Приковав бесчувственное тело наручниками к батарее, правоохранитель вопросительно взглянул на коллегу: мол, а в чем дело?
– Начальство твое где? – спросил сыщик, располагаясь за столом в позе следователя из дурацкого фильма.
– Местовые с таксистов снимает. А что? И вообще – что это за хмырь с бородавкой?
Сыщик ответил не сразу. Подойдя к стенду с оперативными ориентировками, он встал сбоку, принимая позу художника на презентации новой картины. И, наслаждаясь собственной ролью, изрек:
– Читай, – палец старлея лениво ткнулся в стенд.
– «По подозрению в совершении тяжких преступлений разыскивается особо опасный рецидивист Сазонов А. К., уголовная кличка Жулик…» – прочитал прапорщик. Оценив тяжесть вменяемых обвинений, он причмокнул: – У-у-у, бандюга какой! А с чего ты взял, что это и есть тот самый Сазонов?
– Ты дальше, дальше читай!
Кроме стандартного набора примет вроде роста, особенностей телосложения и цвета глаз, ориентировка содержала весьма ценное дополнение о бородавке на подбородке (безусловно, приклеенной), а также о том, что «преступник может пользоваться театральным гримом и выдавать себя за старшего следователя Генеральной прокуратуры…».
Прапорщик внимательно посмотрел на задержанного – но теперь уже совершенно новым взглядом. Совпадало все: и особенности телосложения, и цвет глаз, и светлые волосы, и даже бородавка на подбородке…
– Он мне как раз впаривал, будто бы в Генпрокуратуре работает, – добавил оперативник. – И даже ксиву показывал. Ага – так я ему и поверил!
– Так это… и есть тот самый Жулик, который в прокуратуре погром учинил, а потом Юрьвасильича Коробейника с его телкой расстрелял?

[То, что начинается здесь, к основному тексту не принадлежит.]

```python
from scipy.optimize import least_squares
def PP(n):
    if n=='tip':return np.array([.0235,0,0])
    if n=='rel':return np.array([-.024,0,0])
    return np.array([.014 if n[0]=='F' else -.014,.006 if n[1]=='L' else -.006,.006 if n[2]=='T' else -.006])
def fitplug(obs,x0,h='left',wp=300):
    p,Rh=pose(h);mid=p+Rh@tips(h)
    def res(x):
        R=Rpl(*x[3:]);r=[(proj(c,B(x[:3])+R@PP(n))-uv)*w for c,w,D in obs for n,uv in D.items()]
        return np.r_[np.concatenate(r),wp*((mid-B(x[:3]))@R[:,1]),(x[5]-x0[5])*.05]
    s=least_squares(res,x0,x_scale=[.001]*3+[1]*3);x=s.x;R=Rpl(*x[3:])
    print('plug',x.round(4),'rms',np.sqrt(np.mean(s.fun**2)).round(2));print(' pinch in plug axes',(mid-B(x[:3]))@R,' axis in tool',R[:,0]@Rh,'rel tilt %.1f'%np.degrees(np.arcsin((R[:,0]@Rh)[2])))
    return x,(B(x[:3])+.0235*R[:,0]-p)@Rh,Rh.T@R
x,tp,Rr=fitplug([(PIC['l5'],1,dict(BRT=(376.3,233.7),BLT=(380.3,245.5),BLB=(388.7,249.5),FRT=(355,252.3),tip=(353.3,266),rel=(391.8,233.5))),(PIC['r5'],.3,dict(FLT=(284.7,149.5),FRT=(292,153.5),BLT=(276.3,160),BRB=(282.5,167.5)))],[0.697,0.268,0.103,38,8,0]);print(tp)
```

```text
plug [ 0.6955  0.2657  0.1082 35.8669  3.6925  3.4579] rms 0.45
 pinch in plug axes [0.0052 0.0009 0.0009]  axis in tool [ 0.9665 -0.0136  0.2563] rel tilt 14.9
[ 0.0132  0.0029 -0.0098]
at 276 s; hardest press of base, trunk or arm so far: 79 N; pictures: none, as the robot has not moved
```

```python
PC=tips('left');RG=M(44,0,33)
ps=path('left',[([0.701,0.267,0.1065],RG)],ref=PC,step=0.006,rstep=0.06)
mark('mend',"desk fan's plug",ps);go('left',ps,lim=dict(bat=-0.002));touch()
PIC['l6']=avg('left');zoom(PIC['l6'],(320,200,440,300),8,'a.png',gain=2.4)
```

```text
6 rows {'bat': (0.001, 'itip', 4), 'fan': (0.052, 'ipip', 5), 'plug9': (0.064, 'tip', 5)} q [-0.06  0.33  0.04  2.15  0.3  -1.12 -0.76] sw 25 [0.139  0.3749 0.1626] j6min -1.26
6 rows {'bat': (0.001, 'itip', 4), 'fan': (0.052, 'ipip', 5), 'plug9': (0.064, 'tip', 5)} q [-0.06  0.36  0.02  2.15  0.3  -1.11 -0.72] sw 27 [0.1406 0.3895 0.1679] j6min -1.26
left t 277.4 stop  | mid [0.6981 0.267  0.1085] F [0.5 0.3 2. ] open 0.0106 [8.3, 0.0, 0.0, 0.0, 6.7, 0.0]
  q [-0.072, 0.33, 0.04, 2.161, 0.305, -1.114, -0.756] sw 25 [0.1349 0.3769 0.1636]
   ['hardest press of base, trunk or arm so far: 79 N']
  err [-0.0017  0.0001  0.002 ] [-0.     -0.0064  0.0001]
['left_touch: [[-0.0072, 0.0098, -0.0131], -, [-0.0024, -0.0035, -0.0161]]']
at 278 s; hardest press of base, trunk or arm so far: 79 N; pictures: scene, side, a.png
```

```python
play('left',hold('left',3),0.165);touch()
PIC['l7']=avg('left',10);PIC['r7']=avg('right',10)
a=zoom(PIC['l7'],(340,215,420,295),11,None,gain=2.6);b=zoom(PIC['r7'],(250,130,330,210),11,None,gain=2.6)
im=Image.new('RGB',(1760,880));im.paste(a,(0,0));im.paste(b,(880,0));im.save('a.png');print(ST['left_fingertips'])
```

– Тот самый, – самодовольно выпятил подбородок старлей.
– Так ведь… на нем половина Кодекса висит!
– Я на него еще «сопротивление при исполнении повешу», – мстительно пообещал транспортный сыщик.
Прапорщик повздыхал завистливо. Не каждый день сыскарям выпадает такая удача – задержать уголовника, на котором пробы негде ставить! Так что фартовый старлей имел все основания колоть в кителе дырочку для ордена…
– Ладно, сейчас я его по горячим следам, как говорится, допрошу, – прищурился оперативник.
– Так ведь… он без сознания, – засомневался прапорщик.
– Щас он у меня все осознает!
На ободранном двухтумбовом столе стоял круглый канцелярский графин, и вода в нем стыла пузырем циклопической слезы. Стакана воды, выплеснутой задержанному в лицо и за шиворот, оказалось достаточно, чтобы вернуть его к жизни. Дико взглянув на правоохранителей, блондин вновь принялся страшно ругаться. Обещания организовать милиционерам извращенные половые сношения с такими же самцами куриц, как и они сами, были в его устах самыми мягкими. Высокомерие брызгало из него, как сок из переспелого арбуза.